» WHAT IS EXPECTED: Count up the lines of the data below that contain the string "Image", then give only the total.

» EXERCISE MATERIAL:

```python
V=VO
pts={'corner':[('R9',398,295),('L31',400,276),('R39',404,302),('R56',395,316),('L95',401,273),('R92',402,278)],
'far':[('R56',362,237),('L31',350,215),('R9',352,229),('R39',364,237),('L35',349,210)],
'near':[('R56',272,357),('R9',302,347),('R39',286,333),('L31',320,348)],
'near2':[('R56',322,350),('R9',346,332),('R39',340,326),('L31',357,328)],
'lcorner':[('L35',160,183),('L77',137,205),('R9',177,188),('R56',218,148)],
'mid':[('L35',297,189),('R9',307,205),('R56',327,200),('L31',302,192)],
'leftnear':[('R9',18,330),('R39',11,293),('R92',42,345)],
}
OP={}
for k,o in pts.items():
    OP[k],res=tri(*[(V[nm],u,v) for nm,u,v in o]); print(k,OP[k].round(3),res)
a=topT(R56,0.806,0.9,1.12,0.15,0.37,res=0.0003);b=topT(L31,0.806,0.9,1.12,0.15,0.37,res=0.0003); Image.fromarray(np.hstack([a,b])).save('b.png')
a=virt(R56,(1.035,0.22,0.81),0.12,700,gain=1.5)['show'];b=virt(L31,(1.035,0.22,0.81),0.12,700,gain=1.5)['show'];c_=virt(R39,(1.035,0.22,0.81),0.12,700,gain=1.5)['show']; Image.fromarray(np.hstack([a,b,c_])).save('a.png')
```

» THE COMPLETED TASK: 2